У Святослава дыхание перехватило от гнева, когда услышал он от Нежира сказанное Глебом.
— Ах ты молокосос! — вскочил он со скамьи.— Нешто драться со мной задумал?!
— Упрям молодой князь,— сказал Нежир.— Я и сам подивился. Вроде бы он смирен и покладист. А тут ишь как распетушился.
— Я ему перья-то повыдергиваю,— пообещал, оттаивая, Святослав.— Да вот беда: не гоже нам стоять под Друцком, когда Рюрик собирается с силой.
Донесли Святославу, что спешат на помощь киевскому князю луцкие князья, Всеволод с Ингварем, а галицкий князь Ярослав послал к нему свое войско с боярином Тудором. Не останется, знать, в стороне, и
Мстислав Владимирович, приведет с собой трипольские полки.
— Ты под Друцком, князь, не медли,— нашептывал ему Кочкарь.— Веди войско свое к Рогачеву. Нынче принял я гонца — уже второй день дожидаются там наши лодии.
И Васильковна говорила:
— Пусть сводят счеты с Глебом князья черниговские. То их дело.
Не расставалась она с мечтой о Горе. Не терпелось скорее въехать в Киев, подняться по знакомому всходу в терем, сердцем отдохнуть над полноводным Днепром, каким открывается он из окон ее ложницы.
Нет, не время нынче Святославу стучаться в ворота затерянной среди лесов маленькой крепости. И хоть дерзок Глеб и достоин примерного наказания, счеты свести с ним никогда не поздно. Пусть думает, что одолел могучего Святослава, пусть радуется и пирует со своей дружиной — вина у него всегда в достатке, не то что воинов. А чтобы очень не расходился на радостях, велел Святослав Кочкарю спалить вокруг Друцка деревни.

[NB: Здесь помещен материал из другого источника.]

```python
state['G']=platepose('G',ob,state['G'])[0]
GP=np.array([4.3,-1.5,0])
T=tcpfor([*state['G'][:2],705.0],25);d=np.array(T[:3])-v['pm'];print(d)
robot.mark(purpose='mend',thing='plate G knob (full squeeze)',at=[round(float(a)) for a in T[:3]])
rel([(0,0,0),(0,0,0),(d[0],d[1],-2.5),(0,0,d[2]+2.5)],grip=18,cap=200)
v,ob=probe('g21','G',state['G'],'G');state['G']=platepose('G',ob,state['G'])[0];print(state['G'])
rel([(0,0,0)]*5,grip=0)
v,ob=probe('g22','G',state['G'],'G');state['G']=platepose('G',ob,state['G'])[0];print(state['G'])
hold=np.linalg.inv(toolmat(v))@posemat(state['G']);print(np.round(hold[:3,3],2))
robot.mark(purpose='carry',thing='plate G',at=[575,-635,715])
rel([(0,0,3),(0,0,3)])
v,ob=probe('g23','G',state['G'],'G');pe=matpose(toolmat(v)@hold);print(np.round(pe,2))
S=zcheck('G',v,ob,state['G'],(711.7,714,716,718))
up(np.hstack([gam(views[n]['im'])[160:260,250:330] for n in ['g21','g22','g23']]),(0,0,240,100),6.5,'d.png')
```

Среди ночи заполыхали за крепостными стенами города зловещие пожары, застучали на стрельнях сигнальные била, высыпали дручане на валы, торопливо крестились, охали и вздыхали. А утром обрадовались: слава те господи, пронесло.

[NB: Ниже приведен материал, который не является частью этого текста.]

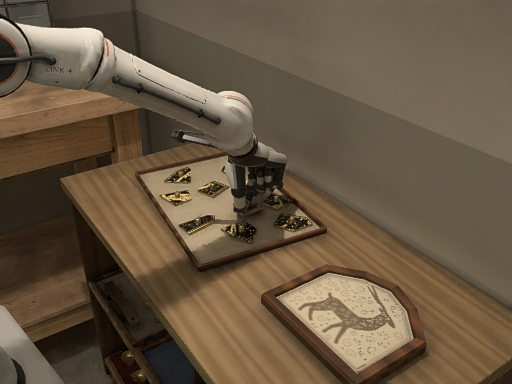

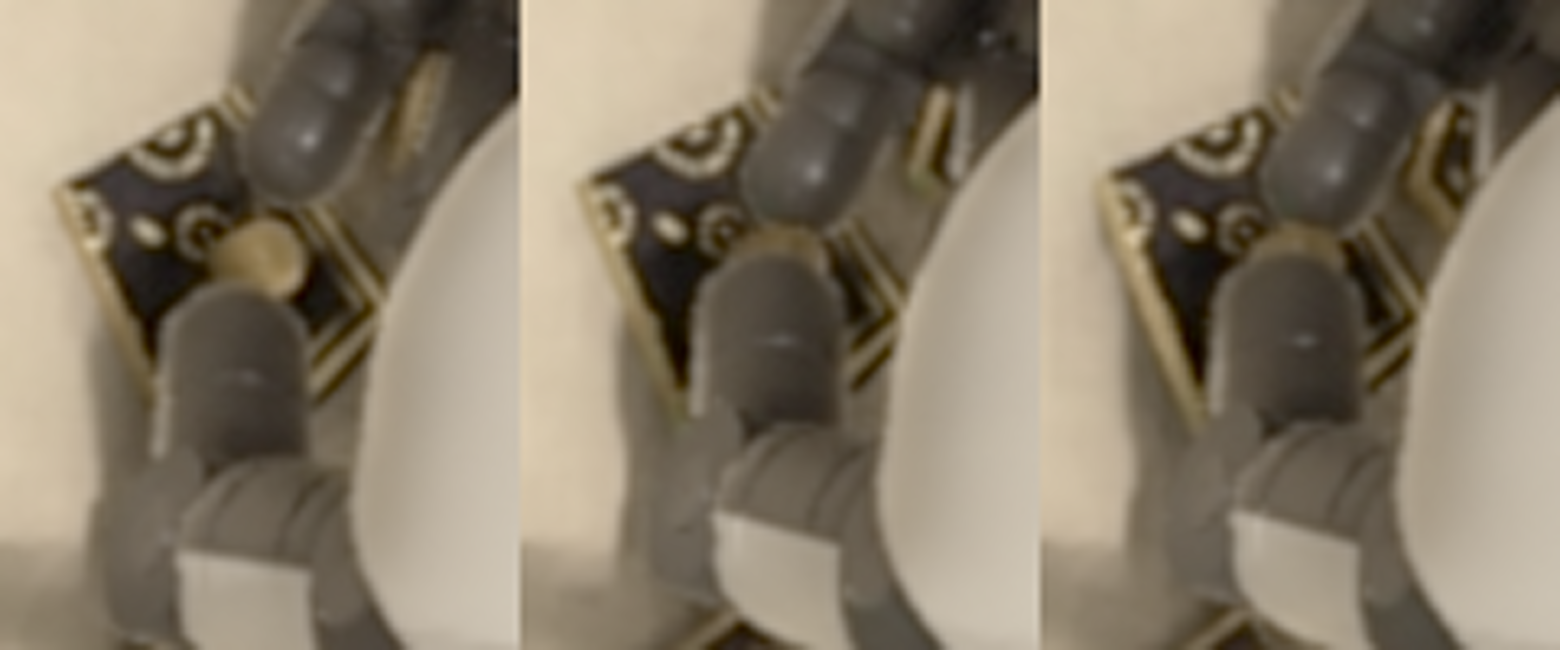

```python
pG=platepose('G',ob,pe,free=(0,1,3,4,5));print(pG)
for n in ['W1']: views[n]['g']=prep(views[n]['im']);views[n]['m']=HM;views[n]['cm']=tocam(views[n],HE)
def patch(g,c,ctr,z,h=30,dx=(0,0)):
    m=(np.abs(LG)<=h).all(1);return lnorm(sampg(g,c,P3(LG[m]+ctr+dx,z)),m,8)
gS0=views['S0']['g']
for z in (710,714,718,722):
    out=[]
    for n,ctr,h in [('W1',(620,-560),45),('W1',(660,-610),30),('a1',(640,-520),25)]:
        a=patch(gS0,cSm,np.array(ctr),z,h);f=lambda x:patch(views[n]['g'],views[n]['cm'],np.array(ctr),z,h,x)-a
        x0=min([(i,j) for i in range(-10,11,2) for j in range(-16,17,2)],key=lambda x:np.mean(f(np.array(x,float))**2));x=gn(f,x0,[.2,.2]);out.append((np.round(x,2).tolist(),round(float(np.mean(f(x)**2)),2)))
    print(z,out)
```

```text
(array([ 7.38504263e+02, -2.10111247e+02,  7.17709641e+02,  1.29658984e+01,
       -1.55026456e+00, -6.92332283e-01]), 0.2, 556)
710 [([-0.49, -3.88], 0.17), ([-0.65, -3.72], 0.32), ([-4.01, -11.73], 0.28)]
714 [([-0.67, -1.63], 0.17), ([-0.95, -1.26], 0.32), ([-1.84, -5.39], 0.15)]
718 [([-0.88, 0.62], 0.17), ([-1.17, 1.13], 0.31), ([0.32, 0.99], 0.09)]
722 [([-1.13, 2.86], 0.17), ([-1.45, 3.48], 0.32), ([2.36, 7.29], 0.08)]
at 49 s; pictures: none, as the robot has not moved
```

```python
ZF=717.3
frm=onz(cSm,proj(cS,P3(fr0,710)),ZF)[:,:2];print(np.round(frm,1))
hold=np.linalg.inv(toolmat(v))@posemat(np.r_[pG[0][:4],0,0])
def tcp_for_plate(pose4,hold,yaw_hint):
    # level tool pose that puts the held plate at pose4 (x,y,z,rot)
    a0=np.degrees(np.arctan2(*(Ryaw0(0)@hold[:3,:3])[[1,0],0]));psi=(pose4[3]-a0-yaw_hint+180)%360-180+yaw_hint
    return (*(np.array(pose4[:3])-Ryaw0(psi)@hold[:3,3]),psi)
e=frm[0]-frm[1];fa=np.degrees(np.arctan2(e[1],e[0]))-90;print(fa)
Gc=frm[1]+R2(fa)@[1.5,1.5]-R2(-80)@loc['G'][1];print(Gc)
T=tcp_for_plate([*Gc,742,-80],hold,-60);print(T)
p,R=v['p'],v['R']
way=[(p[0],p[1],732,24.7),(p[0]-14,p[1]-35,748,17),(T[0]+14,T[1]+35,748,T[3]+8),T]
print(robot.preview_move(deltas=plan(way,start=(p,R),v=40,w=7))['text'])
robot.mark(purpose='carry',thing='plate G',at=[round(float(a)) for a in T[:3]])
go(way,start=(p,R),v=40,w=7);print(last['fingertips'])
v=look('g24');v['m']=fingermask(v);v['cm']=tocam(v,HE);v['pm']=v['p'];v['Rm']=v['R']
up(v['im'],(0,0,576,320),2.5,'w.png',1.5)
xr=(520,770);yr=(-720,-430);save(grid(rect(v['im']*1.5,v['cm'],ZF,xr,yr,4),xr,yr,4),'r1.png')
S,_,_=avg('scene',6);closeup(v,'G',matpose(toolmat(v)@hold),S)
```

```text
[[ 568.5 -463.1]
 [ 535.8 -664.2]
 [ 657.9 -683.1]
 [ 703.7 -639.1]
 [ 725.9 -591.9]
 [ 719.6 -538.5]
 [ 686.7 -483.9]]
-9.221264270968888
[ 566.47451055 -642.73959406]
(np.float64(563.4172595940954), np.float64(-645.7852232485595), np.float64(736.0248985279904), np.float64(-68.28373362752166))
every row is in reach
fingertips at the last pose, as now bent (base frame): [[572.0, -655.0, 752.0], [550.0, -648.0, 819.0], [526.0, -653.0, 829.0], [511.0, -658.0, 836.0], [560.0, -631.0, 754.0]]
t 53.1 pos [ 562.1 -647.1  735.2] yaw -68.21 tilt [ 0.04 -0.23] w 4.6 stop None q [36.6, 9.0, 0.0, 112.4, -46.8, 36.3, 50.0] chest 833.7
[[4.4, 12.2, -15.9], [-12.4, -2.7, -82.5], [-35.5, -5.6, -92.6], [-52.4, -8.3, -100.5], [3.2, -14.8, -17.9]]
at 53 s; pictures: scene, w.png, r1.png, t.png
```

Ушел Святослав под покровом темноты — и след его простыл. Князь Глеб, узнав об этом, обессиленно опустился на лавку. Когда за полночь донесли ему о пожарах, снова почувствовал он, как наливаются свинцом его ноги и немеют руки, страх сковал тело, и уж приготовился он встречать погибель свою или позорный плен. Но счастье в который уж раз улыбнулось молодому князю.